Making Yourself

What BBL post-op workout is best?

What workouts should you do to maintain your butt and stomach post-op?

If you’ve been working out prior to your procedure to build a solid foundation of muscle for your lipo’d fat to sit on and graft to, you’ll want to at least maintain that foundation. A well-built gluteus (buttock) muscle will help to create a round, proportionate shape once the transplanted fat has grafted and you’ve fully healed. Especially if it is matched with a slim waist achieved either from dieting, gyming, or from lipo – creating the coveted, pleasing-to-the-eye feminine hourglass figure.

You can help to achieve this with a range of glute – focused exercises both pre and post BBL procedure.

The 2 main excersizes include:

1) Squats and their variations (sissy squats, hack squats, alternate leg squats, pistol squats, etc) 

2) Deadlifts and their variations (straight-leg DL, sumo DL, trap-bar DL, wide-grip DL, etc)

These 2 will be the mainstays of your glute-based routines. There is so much variation in the exercise selection, and as they target such large muscles you have the capacity to focus an entire workout around them.
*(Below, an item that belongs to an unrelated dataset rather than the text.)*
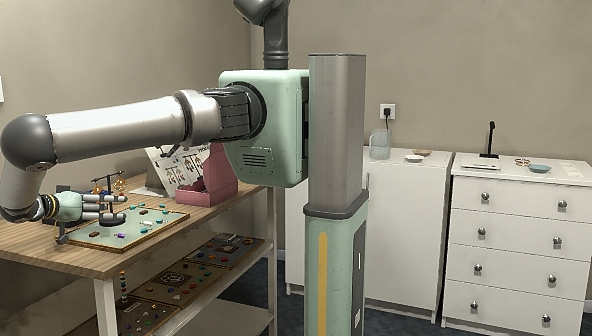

Plus they require a lot of energy during the workout and during recovery, so these are also great exercises to really push at if you are trying to burn off some excess fat.

Plus there are other glute-focused exercises such as lunges, hip thrusts/glute-bridges, and these also have a range of variations.

Supporting musculature will also get some side-benefit, such as hamstrings and quad’s, plus these are also large muscles and benefit from focused workouts.

So once healed and recovered, and you have your Doc's green-light - hit the gym and hit those weights! The buttcks, quads and hammies love a hard n heavy workout! So don't be afraid to work them hard, and reap the benefits!